Porsche 907 LH (1967-1968)
Premiere: 1967 April 9, Le Mans test day
1968 Daytona 24h winner
Engine:: 2.0-litre flat-6 or 2.2-litre flat-8
907 was the successor to the 910, although the long-tail version was last seen on the 906. Under the direction of genius engineer Ferdinand Piëch, the driver's position in the 907 was built on the right side bearing in mind that most race tracks run in clockwise direction and so the driver's weight is positioned closer to the center of the turn.
Ferdinand Piëch's era had begun, the era when approximately every second month a new racing car or a modification was created. For the 1967 Le Mans, the new 907 was ready. Two 907 LH ("Langheck", long-tail) were starting the race along with eight other Porsches. Ten cars at Le Mans was a new record for Porsche. All ten had 2-litre 6-cylinder engines. The Porsches scored 5-6-7-8 after the 7-litre GT40s and 4-litre Ferraris. The fastest Porsche was the 907 LH #41 of Jo Siffert/Hans Herrmann and they naturally took the 2-litre class victory. It was the first Porsche that covered more than 4800 km at Le Mans 24 hours, pushing the average speed above 200 km/h. Imagine this achievement in 1967 with just a 2-litre normally aspirated engine, considering all the pit stops for refuelling and the driver changes!
In addition to Le Mans, in 1967, the long-tail 907 was used only at the Brands Hatch 6 hour race for which it got a bit shortened tail (still long-tail, the short tail 907 came later).
The 1968 endurance racing season started in Florida with 24 hours of Daytona. An army of five Porsche 907 LH lined up. One 907 was equipped with 2.0-litre flat-6 and the four factory team cars with 2.2-litre flat-8 that developed 275 DIN hp (202 kW / 271 SAE hp) and 23 mkp of torque (166 lb-ft / 226 Nm). Unfortunately, in the race a competitor dropped oil on the track and Gerhard Mitter lost control of his 907 #53. Going sideways to the grass, the car flipped over. Then a Ferrari lost control on the oil and hit 907 #55 driven by Dieter Spoerry. Two 907 LH were out. By the morning all the Ford GTs were out and Porsche was leading with the three remaining 907. Two 907 up front had to make way for 907 #54 on third place when the #52 907 had suffered a throttle link problem and the #51 907 had its alternator replaced. Now, the #54 car of Elford/Neerpasch and Stommelen (who had joined after Mitter had flipped their 907) was leading. For some reason, team manager Huschke von Hanstein had Herrmann and Siffert drive the leading car aswell. Half an hour before the end of the race von Hanstein, who was also a PR manager, ordered the three leading Porsches to drive side by side. American spectators were not very fond of this as it degraded the image of the sport, but to give credits to von Hanstein, it was a smart move in terms of marketing. The other thing the spectators did not like was the fact that five pilots scored first with one car, with Herrmann and Siffert taking the cups also for the second place.
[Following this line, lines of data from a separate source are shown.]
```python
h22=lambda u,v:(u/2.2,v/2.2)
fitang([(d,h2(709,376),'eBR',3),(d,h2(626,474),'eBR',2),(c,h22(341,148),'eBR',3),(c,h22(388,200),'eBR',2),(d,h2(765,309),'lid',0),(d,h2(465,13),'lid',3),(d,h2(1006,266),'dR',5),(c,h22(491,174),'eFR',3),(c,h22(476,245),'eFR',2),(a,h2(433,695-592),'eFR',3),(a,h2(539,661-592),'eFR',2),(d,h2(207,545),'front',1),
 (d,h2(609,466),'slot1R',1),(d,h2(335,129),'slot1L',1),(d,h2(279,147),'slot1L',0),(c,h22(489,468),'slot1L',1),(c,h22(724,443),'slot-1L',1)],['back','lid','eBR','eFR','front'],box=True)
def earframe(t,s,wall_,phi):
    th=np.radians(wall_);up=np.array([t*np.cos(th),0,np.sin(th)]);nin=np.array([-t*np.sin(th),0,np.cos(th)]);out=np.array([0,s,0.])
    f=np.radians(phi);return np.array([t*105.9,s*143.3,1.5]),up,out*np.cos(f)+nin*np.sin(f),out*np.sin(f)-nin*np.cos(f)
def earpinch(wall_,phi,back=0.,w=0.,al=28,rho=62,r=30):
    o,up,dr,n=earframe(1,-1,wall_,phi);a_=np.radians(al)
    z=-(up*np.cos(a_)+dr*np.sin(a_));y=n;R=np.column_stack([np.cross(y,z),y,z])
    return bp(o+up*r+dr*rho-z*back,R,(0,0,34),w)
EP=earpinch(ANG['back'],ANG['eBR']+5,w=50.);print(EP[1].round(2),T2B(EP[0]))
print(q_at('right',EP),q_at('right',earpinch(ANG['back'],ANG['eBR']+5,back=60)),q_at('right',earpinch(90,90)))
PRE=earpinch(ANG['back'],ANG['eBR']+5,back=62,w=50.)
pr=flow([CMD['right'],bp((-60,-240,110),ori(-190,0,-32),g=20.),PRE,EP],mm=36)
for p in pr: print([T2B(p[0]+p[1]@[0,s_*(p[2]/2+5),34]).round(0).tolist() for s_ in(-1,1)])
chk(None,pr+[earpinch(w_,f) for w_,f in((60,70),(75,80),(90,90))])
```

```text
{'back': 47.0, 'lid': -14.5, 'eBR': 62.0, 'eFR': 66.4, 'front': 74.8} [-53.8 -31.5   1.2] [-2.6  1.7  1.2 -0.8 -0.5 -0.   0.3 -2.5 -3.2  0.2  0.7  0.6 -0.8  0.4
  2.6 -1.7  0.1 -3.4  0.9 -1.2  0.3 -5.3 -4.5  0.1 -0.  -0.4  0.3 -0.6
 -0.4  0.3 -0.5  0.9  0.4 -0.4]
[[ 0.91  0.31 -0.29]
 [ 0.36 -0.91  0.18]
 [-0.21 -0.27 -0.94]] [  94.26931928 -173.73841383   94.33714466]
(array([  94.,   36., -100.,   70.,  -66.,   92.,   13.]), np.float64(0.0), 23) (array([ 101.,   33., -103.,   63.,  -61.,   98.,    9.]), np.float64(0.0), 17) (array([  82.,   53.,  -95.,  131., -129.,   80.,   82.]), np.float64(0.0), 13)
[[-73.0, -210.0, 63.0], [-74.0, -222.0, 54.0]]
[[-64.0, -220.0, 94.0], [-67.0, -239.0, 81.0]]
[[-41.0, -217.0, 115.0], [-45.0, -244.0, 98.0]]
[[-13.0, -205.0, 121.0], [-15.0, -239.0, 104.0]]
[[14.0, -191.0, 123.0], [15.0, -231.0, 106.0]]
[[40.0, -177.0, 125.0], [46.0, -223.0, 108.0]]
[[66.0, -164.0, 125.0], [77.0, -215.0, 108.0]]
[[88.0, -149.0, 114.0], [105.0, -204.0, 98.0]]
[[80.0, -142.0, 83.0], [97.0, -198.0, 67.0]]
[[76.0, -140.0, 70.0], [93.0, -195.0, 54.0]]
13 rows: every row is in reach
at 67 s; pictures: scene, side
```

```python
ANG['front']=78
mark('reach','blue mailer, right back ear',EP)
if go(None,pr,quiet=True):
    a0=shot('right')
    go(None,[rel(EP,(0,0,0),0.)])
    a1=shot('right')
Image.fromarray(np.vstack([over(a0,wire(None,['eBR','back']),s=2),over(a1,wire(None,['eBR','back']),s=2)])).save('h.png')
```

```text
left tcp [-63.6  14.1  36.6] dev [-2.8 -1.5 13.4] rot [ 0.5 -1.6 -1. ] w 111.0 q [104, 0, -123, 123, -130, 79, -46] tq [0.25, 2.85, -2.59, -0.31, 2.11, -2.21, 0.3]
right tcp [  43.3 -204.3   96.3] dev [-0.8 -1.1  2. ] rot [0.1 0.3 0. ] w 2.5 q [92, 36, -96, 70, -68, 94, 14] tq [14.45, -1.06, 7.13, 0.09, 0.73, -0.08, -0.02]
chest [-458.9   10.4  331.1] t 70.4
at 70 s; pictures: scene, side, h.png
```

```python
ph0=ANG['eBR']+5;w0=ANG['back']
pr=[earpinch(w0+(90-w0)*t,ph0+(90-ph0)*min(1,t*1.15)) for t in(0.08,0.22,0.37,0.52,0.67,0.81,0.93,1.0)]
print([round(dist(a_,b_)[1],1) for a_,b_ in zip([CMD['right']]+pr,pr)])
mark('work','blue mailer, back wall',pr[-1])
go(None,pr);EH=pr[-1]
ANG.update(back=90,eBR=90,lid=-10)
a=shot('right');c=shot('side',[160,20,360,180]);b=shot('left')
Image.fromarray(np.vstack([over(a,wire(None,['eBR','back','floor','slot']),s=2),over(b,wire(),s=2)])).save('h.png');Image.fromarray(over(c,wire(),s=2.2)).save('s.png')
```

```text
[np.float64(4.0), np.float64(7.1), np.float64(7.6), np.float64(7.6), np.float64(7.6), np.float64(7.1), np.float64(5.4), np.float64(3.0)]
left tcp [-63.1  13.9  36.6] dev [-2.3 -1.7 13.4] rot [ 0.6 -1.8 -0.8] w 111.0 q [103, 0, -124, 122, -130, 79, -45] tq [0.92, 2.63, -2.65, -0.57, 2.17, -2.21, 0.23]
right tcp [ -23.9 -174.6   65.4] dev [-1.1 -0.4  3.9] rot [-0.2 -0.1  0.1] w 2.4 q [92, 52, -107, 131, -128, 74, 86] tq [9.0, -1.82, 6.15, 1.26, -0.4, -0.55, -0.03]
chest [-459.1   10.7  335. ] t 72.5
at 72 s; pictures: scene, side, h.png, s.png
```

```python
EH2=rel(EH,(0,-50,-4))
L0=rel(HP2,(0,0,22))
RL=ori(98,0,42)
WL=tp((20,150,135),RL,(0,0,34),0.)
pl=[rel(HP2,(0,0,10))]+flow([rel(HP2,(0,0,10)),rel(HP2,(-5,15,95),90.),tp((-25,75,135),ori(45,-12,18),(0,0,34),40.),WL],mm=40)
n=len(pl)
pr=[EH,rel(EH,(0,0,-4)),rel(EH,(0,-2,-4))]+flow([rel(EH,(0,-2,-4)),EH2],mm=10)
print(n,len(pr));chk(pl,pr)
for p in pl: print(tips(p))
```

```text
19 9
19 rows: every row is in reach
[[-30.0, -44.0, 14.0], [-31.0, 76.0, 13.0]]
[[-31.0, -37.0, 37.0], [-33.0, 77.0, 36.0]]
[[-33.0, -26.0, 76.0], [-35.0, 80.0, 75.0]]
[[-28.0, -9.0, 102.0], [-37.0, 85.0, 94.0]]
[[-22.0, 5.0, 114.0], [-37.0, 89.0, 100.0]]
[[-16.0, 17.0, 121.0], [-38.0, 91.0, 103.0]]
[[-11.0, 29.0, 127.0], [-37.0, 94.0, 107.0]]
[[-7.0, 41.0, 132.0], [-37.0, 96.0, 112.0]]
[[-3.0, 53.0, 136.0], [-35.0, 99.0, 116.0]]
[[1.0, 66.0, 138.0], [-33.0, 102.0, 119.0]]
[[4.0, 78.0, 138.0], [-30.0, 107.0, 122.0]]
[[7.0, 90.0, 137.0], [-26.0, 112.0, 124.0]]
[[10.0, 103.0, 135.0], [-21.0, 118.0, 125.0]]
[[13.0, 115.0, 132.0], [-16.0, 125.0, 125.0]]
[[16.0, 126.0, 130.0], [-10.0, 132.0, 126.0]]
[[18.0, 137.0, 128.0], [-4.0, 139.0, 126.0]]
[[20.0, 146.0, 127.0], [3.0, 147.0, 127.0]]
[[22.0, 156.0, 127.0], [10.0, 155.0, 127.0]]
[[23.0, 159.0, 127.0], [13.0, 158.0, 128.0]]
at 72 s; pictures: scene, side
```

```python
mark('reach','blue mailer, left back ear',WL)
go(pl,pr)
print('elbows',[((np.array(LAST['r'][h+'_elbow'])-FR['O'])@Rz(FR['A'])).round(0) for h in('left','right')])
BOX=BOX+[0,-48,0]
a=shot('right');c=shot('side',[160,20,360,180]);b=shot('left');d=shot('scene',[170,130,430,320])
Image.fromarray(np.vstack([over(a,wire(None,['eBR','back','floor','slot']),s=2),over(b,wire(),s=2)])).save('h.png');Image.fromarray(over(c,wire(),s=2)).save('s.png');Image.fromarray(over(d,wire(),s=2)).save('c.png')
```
The 907 LH was used only in two more races as the 907 K was also in use and the new 908 getting into shape aswell. At the 1968 Monza 1000 km Rolf Stommelen and Jochen Neerpasch won the class and finished 2nd overall with the 907 LH after a 4.7-litre Ford GT40 and at the 1968 Le Mans 24h Rico Steinemann and Dieter Spoerry also won the class and finished 2nd overall after a 4.9-litre Ford GT40. It was an unbelievable achievement for such a small engine, also the best result for Porsche at Le Mans so far.